At the last attempt to bring back toll gate in 2013, former minister of state for works, Bashir Yuguda it would take a Private-Public-Partnership model to be effective. It has been a public service all along, fraught with inefficiency and leakages.

Fashola hasn’t revealed any particular model this time, but as the policy is getting another review, Fashola insisted it is ‘eminent commonsense’ for the government to find that money.

Former works minister Mike Onolomemen said in 2012 Nigeria needed N500 billion annually, for four straight years, to fix the road transport network alone. The amount might be much more than that now.

“We will use technology. So if we don’t pay cash, you will pay by tokens or tickets and the money is accountable and it will go to the right place,” Fashola said.

He stated the government will manage that fund properly and we will hold those who we put there to account.

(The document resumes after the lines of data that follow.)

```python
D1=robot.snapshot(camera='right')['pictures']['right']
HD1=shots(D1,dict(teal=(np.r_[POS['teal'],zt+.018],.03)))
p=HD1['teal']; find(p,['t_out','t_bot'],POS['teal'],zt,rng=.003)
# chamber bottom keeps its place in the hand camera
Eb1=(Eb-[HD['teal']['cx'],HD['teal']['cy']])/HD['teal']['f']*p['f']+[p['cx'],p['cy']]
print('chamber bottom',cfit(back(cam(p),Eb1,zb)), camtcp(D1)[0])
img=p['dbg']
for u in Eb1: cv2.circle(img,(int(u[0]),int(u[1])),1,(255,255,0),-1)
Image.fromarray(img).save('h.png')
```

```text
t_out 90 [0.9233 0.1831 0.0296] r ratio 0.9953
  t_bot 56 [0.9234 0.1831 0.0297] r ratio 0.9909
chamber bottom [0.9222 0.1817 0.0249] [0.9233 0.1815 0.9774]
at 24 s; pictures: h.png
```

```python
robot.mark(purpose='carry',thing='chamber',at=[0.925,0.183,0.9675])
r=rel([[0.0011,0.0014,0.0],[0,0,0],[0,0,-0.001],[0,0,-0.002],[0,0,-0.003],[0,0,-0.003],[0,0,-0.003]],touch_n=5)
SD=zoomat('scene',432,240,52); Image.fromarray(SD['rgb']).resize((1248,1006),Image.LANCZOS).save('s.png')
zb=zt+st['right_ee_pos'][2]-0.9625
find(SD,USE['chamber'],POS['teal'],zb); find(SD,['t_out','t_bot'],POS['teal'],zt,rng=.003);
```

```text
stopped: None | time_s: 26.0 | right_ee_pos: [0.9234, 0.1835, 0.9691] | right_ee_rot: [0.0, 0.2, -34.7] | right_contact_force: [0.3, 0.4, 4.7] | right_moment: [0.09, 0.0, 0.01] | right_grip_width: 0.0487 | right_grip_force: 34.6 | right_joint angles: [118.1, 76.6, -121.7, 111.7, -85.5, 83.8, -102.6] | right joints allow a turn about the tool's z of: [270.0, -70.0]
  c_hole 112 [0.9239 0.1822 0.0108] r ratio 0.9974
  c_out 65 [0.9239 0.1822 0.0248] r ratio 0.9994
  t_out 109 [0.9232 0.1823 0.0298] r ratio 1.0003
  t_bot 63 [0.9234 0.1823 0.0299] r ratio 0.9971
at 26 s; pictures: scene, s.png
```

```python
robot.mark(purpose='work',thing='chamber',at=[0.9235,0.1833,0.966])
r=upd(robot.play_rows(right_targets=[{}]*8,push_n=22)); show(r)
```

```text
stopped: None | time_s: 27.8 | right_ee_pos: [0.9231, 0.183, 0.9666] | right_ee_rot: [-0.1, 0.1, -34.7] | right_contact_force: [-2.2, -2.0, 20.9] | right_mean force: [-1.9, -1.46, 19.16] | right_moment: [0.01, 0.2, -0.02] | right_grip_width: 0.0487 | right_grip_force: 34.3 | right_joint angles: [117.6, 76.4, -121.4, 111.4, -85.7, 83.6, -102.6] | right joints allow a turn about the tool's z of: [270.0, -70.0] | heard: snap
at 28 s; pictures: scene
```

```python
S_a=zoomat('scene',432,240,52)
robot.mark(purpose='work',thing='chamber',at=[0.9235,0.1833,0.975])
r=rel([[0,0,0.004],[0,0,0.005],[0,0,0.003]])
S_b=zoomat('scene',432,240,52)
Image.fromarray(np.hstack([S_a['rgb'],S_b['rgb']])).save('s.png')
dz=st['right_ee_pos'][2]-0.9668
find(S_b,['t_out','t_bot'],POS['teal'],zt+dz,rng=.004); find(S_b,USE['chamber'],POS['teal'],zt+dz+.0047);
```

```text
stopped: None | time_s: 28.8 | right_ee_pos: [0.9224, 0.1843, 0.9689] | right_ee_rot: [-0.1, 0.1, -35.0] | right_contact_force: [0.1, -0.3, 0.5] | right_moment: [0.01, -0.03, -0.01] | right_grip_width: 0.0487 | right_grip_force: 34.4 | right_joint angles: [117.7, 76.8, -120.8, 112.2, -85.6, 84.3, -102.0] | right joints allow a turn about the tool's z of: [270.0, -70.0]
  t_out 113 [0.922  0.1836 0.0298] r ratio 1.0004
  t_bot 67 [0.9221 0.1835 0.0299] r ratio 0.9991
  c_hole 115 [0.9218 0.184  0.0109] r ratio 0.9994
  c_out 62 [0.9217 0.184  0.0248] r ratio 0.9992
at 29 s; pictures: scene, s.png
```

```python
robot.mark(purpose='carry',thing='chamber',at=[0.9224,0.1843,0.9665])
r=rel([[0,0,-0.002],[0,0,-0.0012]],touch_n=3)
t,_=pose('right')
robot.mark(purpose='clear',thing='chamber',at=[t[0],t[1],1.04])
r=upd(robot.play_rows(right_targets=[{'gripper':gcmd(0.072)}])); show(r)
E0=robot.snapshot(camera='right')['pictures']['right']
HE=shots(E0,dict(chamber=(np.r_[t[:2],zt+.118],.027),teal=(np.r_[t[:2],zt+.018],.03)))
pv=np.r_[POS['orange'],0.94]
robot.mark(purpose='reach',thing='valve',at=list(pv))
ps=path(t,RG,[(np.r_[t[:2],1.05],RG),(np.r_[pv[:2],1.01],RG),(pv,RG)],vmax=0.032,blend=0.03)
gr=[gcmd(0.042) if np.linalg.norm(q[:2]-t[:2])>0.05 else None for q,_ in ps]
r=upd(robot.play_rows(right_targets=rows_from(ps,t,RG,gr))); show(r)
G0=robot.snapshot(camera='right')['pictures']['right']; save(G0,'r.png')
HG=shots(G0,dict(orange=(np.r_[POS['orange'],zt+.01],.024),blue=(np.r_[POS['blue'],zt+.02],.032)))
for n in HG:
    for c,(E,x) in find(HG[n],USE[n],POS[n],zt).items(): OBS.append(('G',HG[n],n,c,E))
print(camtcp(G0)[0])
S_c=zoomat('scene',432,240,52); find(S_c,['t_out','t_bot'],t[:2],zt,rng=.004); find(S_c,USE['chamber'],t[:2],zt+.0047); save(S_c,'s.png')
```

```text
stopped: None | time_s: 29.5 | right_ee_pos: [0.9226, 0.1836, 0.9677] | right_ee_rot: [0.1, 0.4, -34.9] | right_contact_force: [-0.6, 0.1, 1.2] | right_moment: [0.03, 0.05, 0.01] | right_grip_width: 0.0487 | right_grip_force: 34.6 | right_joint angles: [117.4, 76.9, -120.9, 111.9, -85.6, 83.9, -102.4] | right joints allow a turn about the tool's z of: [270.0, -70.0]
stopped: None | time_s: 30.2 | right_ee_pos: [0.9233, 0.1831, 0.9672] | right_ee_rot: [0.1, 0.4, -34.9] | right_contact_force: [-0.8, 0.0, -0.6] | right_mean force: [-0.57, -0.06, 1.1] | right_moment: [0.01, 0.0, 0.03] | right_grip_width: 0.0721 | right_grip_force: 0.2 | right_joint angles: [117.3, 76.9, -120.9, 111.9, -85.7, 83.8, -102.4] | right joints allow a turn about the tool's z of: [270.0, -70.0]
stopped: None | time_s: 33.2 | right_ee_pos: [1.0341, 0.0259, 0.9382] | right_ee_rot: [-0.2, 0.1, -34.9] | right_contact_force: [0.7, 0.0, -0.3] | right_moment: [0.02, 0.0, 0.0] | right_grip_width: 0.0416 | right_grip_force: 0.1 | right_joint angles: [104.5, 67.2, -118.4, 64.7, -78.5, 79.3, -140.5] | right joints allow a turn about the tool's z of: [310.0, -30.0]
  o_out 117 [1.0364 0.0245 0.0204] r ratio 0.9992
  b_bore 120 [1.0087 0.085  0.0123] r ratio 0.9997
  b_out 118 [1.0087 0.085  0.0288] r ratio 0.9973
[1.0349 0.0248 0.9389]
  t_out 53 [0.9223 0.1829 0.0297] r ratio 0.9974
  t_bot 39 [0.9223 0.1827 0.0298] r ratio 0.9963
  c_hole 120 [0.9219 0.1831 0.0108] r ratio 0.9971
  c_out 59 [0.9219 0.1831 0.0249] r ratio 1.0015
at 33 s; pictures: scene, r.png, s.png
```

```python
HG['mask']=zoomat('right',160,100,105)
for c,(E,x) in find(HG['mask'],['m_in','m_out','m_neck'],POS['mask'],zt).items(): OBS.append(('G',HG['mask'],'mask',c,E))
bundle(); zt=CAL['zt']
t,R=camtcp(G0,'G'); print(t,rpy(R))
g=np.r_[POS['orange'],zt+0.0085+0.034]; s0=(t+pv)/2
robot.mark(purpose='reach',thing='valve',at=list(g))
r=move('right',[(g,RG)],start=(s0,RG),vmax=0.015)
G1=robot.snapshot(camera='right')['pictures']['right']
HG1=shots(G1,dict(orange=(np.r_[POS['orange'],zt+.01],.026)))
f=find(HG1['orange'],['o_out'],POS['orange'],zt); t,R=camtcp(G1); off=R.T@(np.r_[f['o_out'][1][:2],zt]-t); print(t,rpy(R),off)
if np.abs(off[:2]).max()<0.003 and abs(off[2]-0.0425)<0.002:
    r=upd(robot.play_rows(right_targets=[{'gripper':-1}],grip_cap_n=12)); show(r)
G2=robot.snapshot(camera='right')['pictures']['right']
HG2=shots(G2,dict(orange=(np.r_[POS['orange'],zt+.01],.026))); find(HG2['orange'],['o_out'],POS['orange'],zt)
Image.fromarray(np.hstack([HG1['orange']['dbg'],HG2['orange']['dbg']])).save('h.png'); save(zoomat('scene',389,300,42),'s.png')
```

Fashola, when he was Lagos governor in 2008, embarked on a similar project—the Lekki-Epe expressway. The project was financed using a Build-Operate-Transfer model, and was to gulp about N55 billion in four years. The investors will then toll the route for 30 years before the government takes over.

But the policy, because of the hardship it brought many of road users and host communities, didn’t impress many Lagosians who already saw Fashola as elitist. The opposition party in Lagos (PDP) equally made a campaign issue of the concession as his candidate in the last guber election, Jimi Agbaje, promised to cancel tolling along the corridor.

Fashola will once again stir his critics as he shops for whatever means, elitist or otherwise, to gather revenue he needs to improve and provide  roads across the nation.